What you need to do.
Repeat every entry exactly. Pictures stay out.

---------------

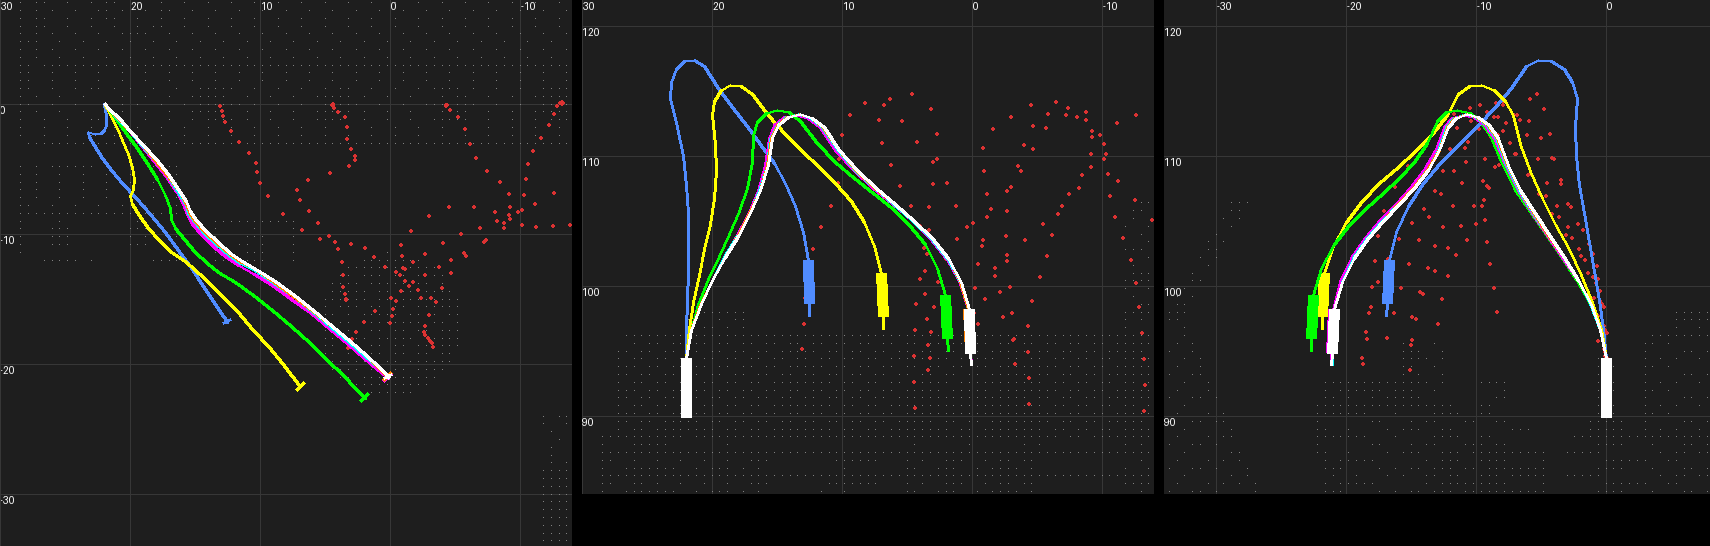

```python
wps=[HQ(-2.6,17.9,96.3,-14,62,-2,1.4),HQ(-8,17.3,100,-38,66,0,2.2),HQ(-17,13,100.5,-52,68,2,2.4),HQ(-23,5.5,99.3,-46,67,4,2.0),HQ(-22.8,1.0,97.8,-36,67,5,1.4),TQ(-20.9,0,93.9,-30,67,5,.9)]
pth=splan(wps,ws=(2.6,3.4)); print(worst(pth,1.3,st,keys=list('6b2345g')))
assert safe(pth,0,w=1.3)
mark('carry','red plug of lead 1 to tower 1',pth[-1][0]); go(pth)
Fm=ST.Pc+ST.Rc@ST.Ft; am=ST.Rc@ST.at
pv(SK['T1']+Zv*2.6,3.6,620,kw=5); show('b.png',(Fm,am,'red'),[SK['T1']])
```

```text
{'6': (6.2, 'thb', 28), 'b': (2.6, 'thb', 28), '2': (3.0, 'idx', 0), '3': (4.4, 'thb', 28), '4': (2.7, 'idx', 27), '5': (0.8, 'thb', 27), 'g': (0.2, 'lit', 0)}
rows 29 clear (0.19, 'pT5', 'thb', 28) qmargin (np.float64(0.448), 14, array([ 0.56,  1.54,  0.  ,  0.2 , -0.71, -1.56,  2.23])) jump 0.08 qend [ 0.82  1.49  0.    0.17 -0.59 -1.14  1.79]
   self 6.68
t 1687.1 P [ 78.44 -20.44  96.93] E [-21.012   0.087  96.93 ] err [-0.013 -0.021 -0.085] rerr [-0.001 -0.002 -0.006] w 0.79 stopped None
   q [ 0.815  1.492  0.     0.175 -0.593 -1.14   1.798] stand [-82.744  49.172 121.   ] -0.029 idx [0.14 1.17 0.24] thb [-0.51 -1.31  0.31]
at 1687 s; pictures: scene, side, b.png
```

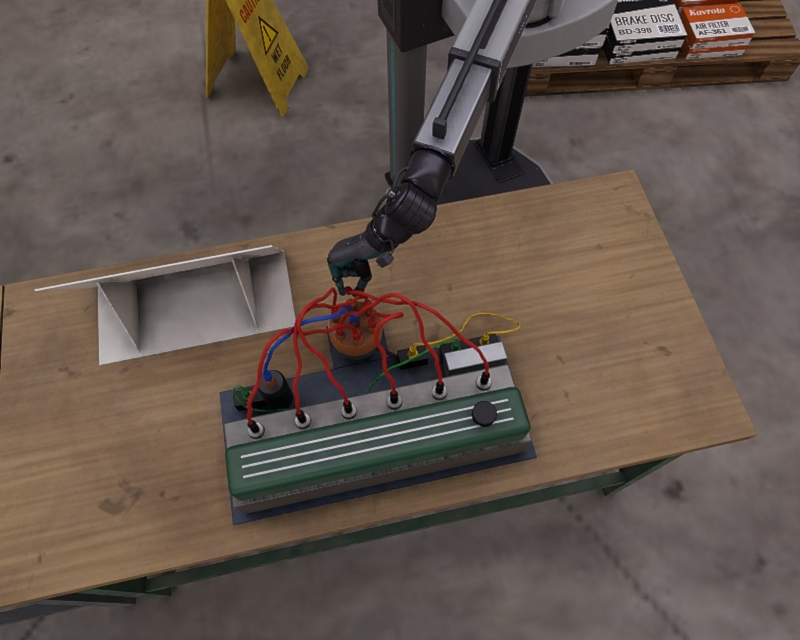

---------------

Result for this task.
```python
wps=[HQ(-2.6,17.9,96.3,-14,62,-2,1.4),HQ(-8,17.3,100,-38,66,0,2.2),HQ(-17,13,100.5,-52,68,2,2.4),HQ(-23,5.5,99.3,-46,67,4,2.0),HQ(-22.8,1.0,97.8,-36,67,5,1.4),TQ(-20.9,0,93.9,-30,67,5,.9)]
pth=splan(wps,ws=(2.6,3.4)); print(worst(pth,1.3,st,keys=list('6b2345g')))
assert safe(pth,0,w=1.3)
mark('carry','red plug of lead 1 to tower 1',pth[-1][0]); go(pth)
Fm=ST.Pc+ST.Rc@ST.Ft; am=ST.Rc@ST.at
pv(SK['T1']+Zv*2.6,3.6,620,kw=5); show('b.png',(Fm,am,'red'),[SK['T1']])
```

```text
{'6': (6.2, 'thb', 28), 'b': (2.6, 'thb', 28), '2': (3.0, 'idx', 0), '3': (4.4, 'thb', 28), '4': (2.7, 'idx', 27), '5': (0.8, 'thb', 27), 'g': (0.2, 'lit', 0)}
rows 29 clear (0.19, 'pT5', 'thb', 28) qmargin (np.float64(0.448), 14, array([ 0.56,  1.54,  0.  ,  0.2 , -0.71, -1.56,  2.23])) jump 0.08 qend [ 0.82  1.49  0.    0.17 -0.59 -1.14  1.79]
   self 6.68
t 1687.1 P [ 78.44 -20.44  96.93] E [-21.012   0.087  96.93 ] err [-0.013 -0.021 -0.085] rerr [-0.001 -0.002 -0.006] w 0.79 stopped None
   q [ 0.815  1.492  0.     0.175 -0.593 -1.14   1.798] stand [-82.744  49.172 121.   ] -0.029 idx [0.14 1.17 0.24] thb [-0.51 -1.31  0.31]
at 1687 s; pictures: scene, side, b.png
```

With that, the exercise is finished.